The governments of France and Germany reacted to the revelations of the US spying on their embassies and the offices of the European Union with threats to pull out of the negotiations for the proposed Trans-Atlantic Trade Agreement. For people who haven't been following the present involvement of the US government in international trade negotiations, this might seem like they just grabbed something at hand to use as a threat in retaliation for the outrage of their citizens. However, the reality is that many of their citizens are already alarmed by what they know about TATA and the potential it hands to trans-national corporations over their lives. The awareness of the abuses that are being made of the internet forms a direct connection to that.
Trans-Atlantic Rifts: European Activists Could Thwart US-EU Trade Deal
Consumer watchdogs, Internet activists and European farmers are gearing up to fight the planned trade agreement between Europe and the United States. Many in Europe are worried that politicians will make backroom deals at the expense of consumers.
Two of the main issues of controversy are the regulation of GM food supplies and data protection and privacy laws and regulations.
TATA has a near twin in TPPA the Trans-Pacific Partnership Agreement which is a similar trade agreement that is being negotiated among the US and 11 other Pacific rim nations. When most of us hear the term international trade we think in terms of the buy and selling of concrete goods like food and appliances. That is mostly what the World Trade Organization has dealt with up until now. Attempts to extend that regime into the regulation of international services have essentially become deadlocked. The US has turned to regional compacts as a means of bypassing that body and pursuing its agenda.

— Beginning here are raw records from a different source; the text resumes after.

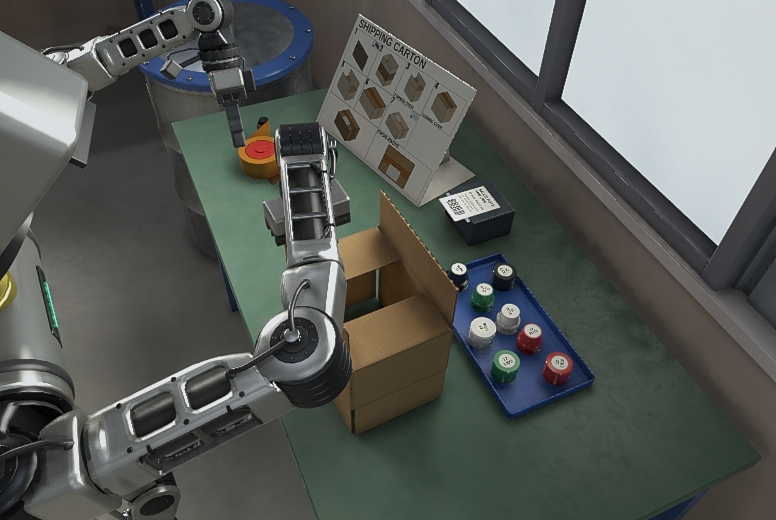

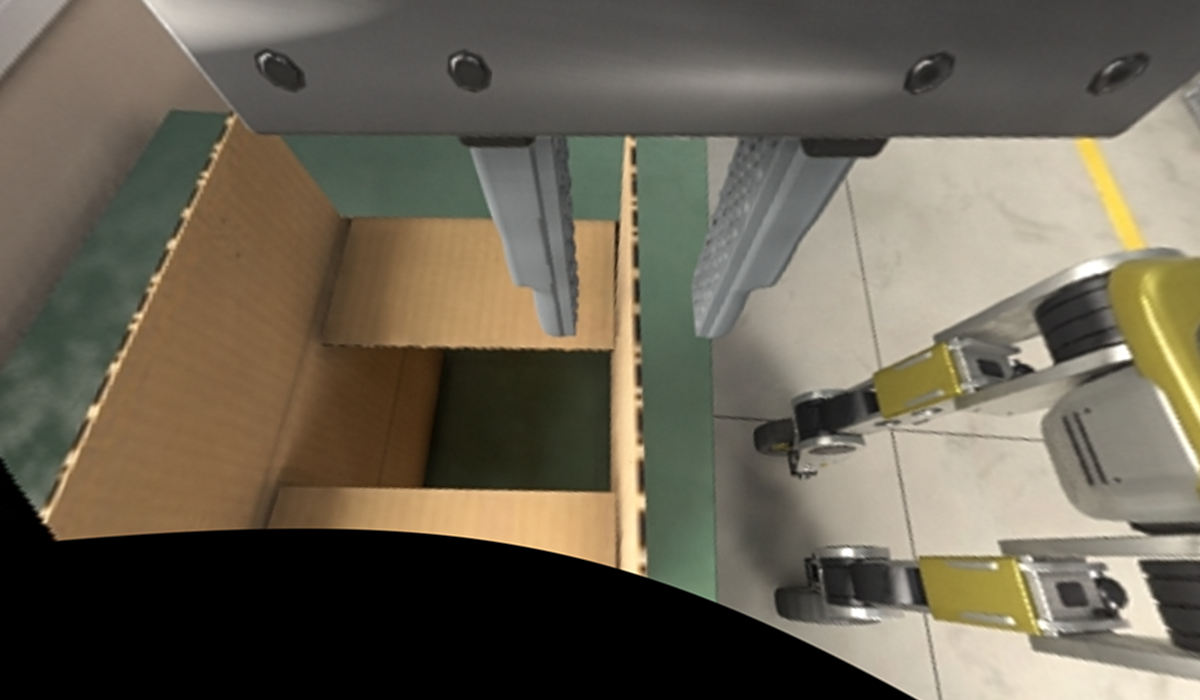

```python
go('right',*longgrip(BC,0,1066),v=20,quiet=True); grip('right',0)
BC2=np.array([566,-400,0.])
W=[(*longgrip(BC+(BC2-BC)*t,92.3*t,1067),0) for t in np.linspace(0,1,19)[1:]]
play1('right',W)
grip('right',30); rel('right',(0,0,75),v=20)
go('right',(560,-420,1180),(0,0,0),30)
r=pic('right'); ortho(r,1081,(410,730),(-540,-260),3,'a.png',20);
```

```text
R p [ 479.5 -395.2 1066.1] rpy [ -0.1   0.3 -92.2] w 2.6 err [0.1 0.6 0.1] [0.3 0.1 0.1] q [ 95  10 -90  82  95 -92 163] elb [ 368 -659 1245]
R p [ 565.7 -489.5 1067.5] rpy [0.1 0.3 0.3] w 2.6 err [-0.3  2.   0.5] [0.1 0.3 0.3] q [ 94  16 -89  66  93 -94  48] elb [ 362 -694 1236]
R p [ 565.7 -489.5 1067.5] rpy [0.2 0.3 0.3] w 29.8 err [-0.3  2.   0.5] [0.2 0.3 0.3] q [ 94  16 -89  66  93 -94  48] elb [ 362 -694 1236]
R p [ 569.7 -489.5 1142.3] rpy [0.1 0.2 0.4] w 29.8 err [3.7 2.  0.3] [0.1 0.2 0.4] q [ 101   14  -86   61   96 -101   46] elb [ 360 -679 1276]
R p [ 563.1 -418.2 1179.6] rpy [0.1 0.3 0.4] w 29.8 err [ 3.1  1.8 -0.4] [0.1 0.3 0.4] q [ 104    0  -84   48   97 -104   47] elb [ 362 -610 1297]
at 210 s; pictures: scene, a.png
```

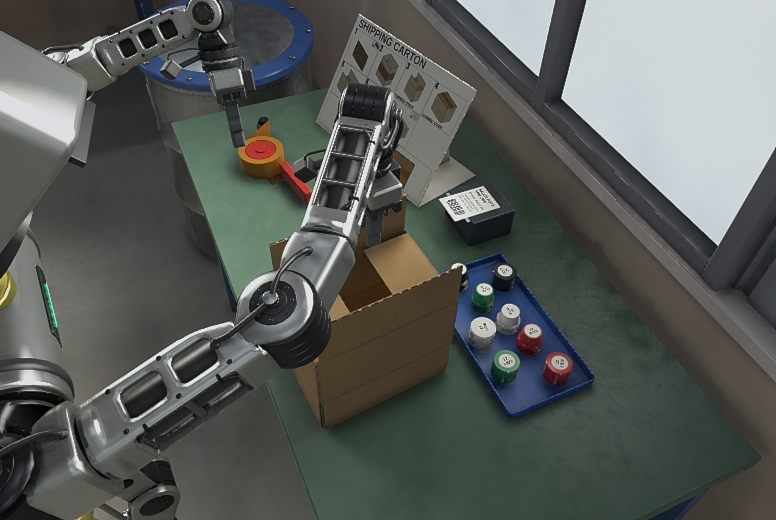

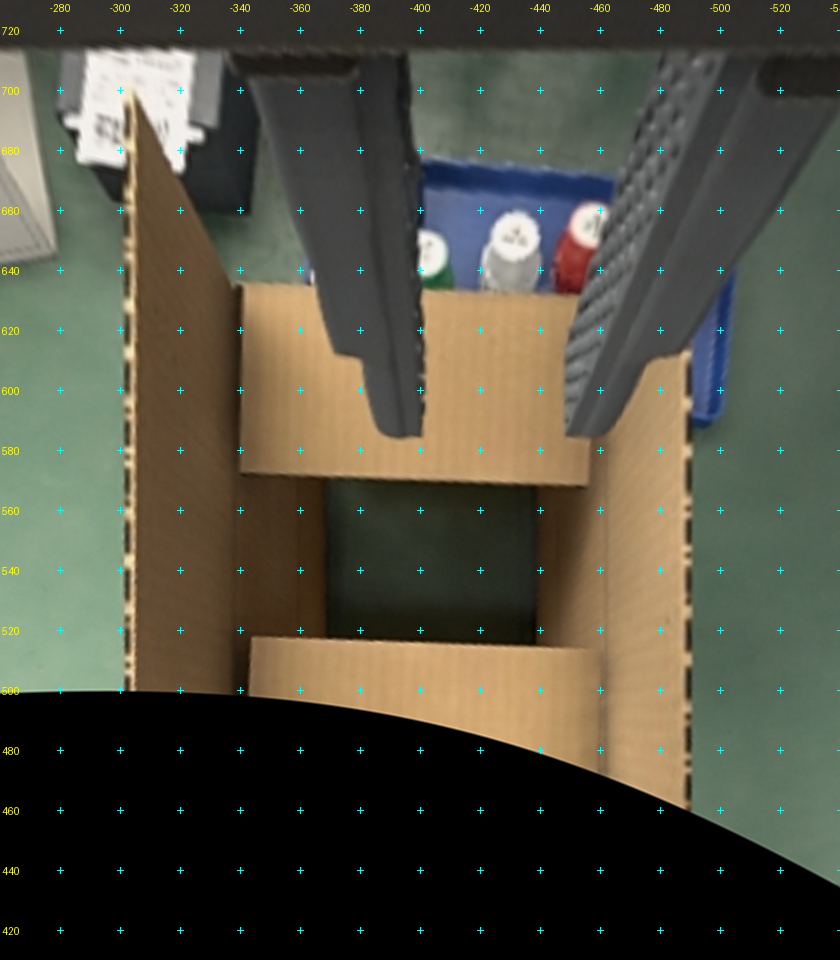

Both TATA and TPPA have come under heavy criticism for the tight secrecy surrounding the negotiations. In the case of TPPA the Obama administration has tried to claim that information about them is classified. What information that has been leaked indicates that both agreements are attempting a set of uniform regulations on a number of areas of economic relationship that would supersede the power of national governments to regulate such matters and thus deprive their citizenry of the ability to participate in the political process. In addition to food regulation and data privacy they deal with issues about the control of intellectual property rights.
This is all very much part of the long term trend of the neoliberal economic and political regime. The parties that stand to benefit from such arrangements are not the general population of any of the nation states, but the large trans-national corporations that seek to dominate and control international trade. Some of them such as Google and Facebook are attempting to establish hegemony over personal data on the internet. Drug companies want unexpiring patents on everything that could be potentially be turned into a drug. All of them would like to conduct their business in some sort of political vacuum where that nasty word taxes never rears its ugly head.
The internet becomes an ever more powerful and pervasive tool as time goes by. It penetrates more and more deeply into out daily lives. Governments and corporations with the power to control it could come quite close to controlling the world.
The modern notion of the sovereign nation state originated with the Treaty of Westphalia in 1648. Sovereignty has always been relative to how much money and how many guns you have. The notion of the democratic nation state involved ultimate political accountability to the will of the people. That has also been pretty relative.
Since WWII we have seen an increasing tendency toward various forms of globalization that make the idea of a nation state with a distinct national identity, culture and economic interests ever more fuzzy. The European Union was conceived as an effort to bind the nations of Europe more closely together to promote peace and prosperity on a continent that historically has known so much war. That has involved a never ending debate over surrendering national sovereignty to a supranational institution. Much of its development has been accomplished by negotiations between governments rather than voters at the ballot box.
Within this context there is the often shadowy world of the trans-national corporations. There was a time when most business enterprises had a clear national identity, even if they engaged in some amount of international trade. People are still inclined to think of them in terms of the location of their corporate headquarters. That becomes more and more inaccurate. We recently got a revealing look at Apple Inc. and its global affairs. It's headquarters may be in Cupertino, CA, but it finds the climate in the Republic of Ireland salubrious for its tax health. It's business is in fact spread over most of the world. This is not an unusual situation. Trans-national corporations increasingly form complex partnerships with each other in what is described as a matrix organizational structure.
The present spying scandals offer much drama and entertainment. Many people are trying to fit it into the context of a cold war spy movie. However, it is much more instructive to view it as a glimpse of the future rather than of the past.